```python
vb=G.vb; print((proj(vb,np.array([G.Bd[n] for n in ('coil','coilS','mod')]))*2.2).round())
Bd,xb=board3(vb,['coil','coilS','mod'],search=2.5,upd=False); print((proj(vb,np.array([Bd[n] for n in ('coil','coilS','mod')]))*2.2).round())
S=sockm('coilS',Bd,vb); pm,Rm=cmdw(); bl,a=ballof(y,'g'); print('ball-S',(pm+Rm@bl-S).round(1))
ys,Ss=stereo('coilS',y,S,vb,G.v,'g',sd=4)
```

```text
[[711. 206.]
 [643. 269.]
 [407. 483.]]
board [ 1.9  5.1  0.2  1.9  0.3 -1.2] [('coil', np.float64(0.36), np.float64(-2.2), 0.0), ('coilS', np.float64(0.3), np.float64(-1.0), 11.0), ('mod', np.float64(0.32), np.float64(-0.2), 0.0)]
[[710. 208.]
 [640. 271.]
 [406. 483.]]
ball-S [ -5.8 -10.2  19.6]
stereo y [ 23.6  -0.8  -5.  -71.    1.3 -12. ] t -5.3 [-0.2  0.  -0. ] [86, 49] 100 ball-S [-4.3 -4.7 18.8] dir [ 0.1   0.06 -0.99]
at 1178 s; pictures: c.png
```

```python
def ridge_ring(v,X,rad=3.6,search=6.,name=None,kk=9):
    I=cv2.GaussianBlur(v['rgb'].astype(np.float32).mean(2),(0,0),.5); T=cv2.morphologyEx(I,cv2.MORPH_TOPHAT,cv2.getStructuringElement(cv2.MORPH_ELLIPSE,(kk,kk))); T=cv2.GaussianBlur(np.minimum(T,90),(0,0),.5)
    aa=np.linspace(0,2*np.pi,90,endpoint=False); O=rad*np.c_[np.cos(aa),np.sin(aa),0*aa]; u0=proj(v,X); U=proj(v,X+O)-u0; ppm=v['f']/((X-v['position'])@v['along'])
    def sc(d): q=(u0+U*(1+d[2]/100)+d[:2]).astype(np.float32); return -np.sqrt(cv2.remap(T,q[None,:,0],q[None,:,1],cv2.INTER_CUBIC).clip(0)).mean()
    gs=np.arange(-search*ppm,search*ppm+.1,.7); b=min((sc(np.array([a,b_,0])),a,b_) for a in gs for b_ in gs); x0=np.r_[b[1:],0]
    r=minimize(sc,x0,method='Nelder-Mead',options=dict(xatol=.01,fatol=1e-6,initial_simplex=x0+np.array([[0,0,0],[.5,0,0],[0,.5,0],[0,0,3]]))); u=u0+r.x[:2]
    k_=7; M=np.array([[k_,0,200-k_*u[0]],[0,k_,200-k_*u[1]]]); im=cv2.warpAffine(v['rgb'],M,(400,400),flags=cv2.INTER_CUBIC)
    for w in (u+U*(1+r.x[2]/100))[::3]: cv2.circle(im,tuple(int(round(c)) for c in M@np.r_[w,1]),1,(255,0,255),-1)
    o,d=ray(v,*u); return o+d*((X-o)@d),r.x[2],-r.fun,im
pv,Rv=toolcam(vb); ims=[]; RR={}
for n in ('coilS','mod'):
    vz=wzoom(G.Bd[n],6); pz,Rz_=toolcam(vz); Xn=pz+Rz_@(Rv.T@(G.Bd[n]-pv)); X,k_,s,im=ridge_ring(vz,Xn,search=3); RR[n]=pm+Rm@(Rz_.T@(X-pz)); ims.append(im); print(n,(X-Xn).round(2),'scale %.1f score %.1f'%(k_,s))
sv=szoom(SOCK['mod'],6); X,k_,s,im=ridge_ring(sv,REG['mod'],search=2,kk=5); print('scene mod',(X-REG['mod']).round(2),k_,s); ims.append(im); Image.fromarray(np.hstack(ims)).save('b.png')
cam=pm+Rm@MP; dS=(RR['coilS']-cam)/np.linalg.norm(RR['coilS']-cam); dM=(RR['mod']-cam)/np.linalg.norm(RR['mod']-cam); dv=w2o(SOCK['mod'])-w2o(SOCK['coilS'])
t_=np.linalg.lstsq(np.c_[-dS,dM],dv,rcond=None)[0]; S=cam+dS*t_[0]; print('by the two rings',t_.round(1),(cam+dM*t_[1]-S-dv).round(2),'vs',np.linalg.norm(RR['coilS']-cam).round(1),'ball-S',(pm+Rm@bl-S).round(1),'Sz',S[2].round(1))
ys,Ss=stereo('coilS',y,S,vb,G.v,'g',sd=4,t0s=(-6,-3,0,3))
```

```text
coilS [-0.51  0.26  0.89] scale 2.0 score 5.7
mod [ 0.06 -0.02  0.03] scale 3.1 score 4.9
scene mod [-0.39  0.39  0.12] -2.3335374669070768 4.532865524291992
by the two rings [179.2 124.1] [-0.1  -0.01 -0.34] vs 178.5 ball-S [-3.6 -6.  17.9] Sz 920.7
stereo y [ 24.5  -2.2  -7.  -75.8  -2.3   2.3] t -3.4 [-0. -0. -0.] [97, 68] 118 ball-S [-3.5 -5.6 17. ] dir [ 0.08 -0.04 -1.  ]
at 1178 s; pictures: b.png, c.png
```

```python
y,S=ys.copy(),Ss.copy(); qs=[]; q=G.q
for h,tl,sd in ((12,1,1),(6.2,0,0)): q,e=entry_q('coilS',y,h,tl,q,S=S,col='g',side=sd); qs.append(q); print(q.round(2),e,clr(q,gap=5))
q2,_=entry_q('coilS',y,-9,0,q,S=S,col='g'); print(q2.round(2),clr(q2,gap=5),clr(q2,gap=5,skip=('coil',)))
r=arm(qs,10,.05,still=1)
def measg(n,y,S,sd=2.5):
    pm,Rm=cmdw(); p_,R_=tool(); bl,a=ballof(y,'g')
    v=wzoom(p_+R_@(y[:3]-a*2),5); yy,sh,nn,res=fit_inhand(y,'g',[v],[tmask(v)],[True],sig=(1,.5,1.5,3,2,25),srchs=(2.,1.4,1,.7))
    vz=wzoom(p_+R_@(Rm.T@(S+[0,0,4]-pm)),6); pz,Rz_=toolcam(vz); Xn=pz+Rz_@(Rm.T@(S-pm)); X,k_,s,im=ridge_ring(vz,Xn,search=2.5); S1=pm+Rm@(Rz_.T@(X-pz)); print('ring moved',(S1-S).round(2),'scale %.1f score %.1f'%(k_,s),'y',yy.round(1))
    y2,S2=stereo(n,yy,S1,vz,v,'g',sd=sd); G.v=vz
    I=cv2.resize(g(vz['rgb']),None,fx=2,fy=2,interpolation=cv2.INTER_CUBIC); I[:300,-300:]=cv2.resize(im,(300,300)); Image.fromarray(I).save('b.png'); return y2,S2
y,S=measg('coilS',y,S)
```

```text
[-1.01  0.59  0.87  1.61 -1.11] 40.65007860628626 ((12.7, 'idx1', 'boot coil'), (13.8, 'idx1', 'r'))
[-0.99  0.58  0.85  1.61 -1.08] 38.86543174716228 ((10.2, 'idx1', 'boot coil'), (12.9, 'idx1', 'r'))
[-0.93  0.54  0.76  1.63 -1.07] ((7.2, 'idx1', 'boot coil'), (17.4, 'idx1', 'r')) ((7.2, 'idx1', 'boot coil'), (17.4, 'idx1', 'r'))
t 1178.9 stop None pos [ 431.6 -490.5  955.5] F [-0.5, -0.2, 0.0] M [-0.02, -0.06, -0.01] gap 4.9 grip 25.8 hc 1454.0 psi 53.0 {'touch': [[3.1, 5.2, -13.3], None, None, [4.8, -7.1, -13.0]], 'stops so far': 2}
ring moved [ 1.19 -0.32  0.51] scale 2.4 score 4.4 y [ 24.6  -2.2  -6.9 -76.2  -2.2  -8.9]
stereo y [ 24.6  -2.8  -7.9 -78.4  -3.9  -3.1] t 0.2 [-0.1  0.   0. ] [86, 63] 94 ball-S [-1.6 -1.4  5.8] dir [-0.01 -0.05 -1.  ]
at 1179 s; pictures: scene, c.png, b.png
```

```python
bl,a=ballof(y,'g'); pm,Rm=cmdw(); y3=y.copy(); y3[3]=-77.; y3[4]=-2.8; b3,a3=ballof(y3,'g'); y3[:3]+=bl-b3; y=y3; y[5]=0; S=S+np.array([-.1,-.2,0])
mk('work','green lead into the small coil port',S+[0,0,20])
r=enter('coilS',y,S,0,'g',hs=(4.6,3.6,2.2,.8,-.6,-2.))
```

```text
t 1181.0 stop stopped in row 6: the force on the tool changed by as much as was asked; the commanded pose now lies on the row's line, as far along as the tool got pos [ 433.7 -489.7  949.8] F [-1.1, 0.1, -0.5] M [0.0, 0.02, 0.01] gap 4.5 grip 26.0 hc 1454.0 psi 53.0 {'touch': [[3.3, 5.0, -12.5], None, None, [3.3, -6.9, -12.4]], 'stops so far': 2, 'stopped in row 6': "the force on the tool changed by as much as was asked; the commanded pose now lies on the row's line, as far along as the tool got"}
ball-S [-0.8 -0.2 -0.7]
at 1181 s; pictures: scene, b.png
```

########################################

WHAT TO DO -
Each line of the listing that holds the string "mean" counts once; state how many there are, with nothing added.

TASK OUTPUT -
2